We’ve learned year over year that no antistatic solution stands still. As multinationals and local processors both tighten requests for recycled content, food-contact certification, or greener chemistry, feedback leads directly into our next generation development. Feedback from the field influenced moving away from problematic phthalate or aryl sulfonate chemistries; all XM-2016 lines meet regulatory guidelines that end processors consider non-negotiable in food and medical packaging markets.
Ongoing partnerships with major auto component suppliers and electronics packaging lines led us to report changes—minor tweaks in dispersant or carrier architecture, adjustments for new base resin blends, and rapid iteration in pilot runs. Regular site visits and open feedback from operators and technicians keep quality benchmarks direct and high. We encourage plant-based trials to compare material flow, downstream stacking, and dust pickup side-by-side with prior iterations or competing masterbatches, making improvements driven by processor needs instead of marketing talk—where rubber truly meets the road, or rather, where the resin meets the extruder.

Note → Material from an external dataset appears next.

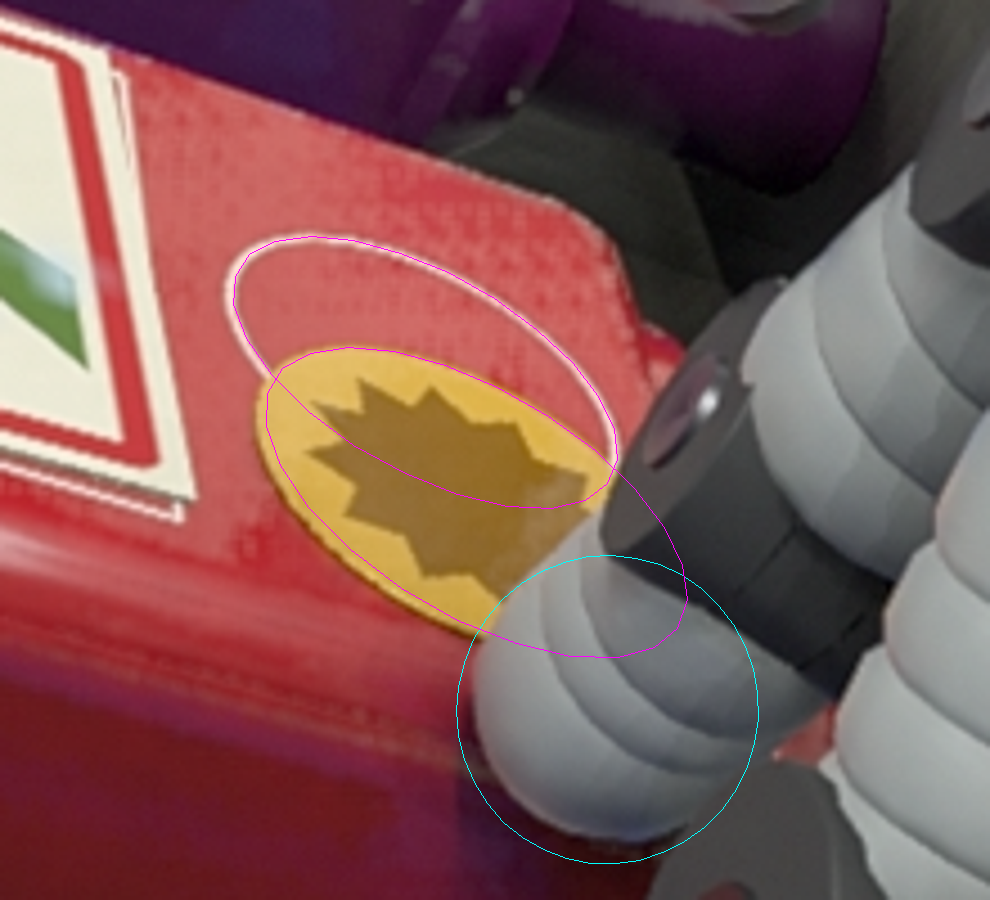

Years of mixing, testing, and fixing line problems shaped every feature of XM-2016. From the beginning, our development team had one goal: solve real static issues in production, not just on paper. That meant batch after batch of hands-on refining. We kept eliminating the practical headaches other solutions introduced. Everything that didn't pan out in extrusion, blow molding, or downstream stacking got scrapped early. The end product had to move with standard polyolefin feed rates and withstand every shift, season, and transport hiccup that real plant operations face.

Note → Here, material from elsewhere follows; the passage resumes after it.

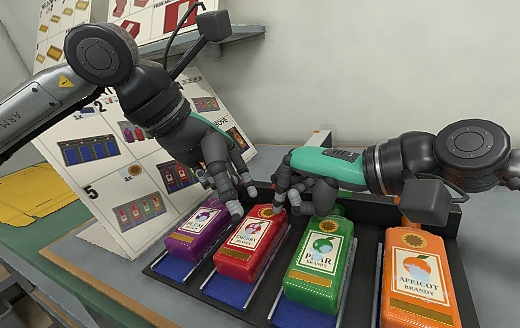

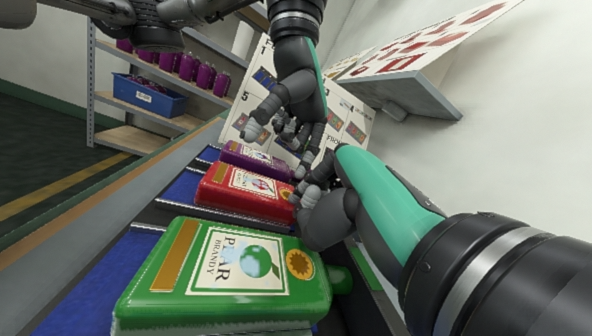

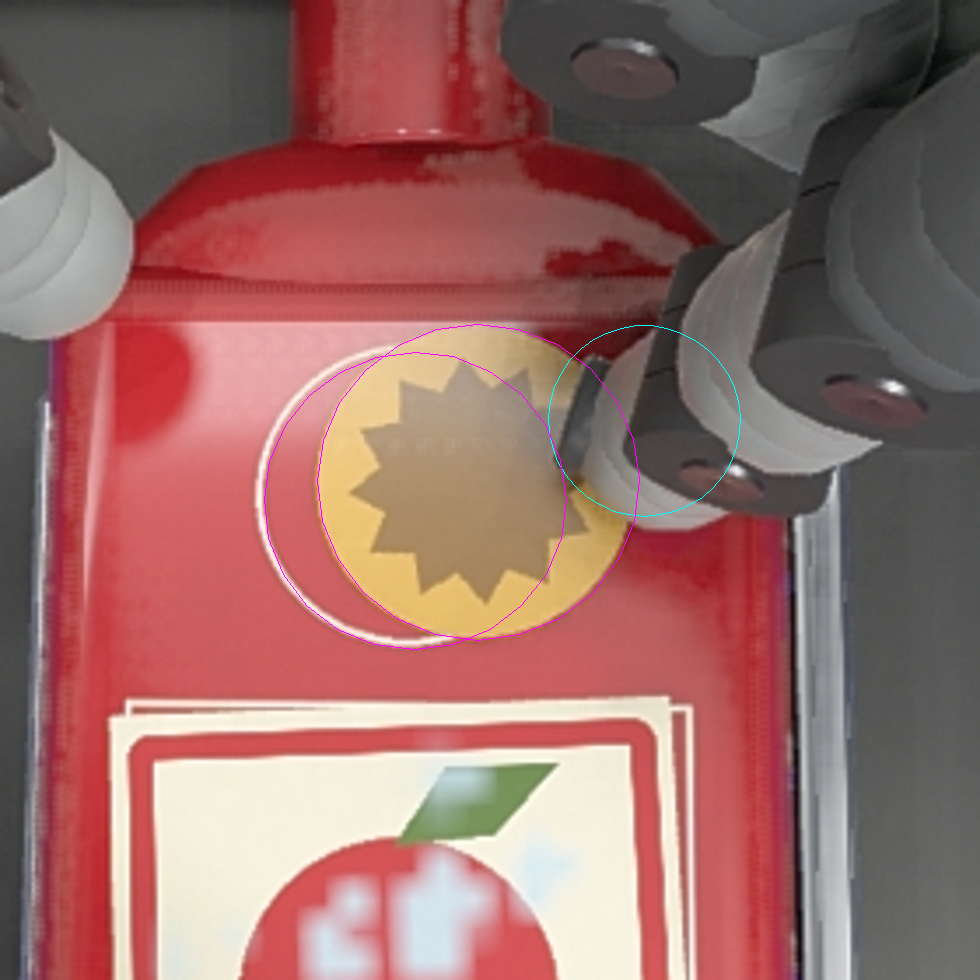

XM-2016 bridges the gap between theoretical antistatic claims and the demands of day-in, day-out plastics processing. Its legacy comes from hundreds of hours running compounders and monitoring shop lines, making changes based on real user feedback, and seeing results reflected in less downtime, lower dust, cleaner end products, and happier, more productive crews. The advantages of quick melt compatibility, robust performance through storage and transport, and no compromise on downstream application have won over converters and processors alike. Being part of that—helping make a masterbatch that stands up in the real world—is what keeps our team moving forward.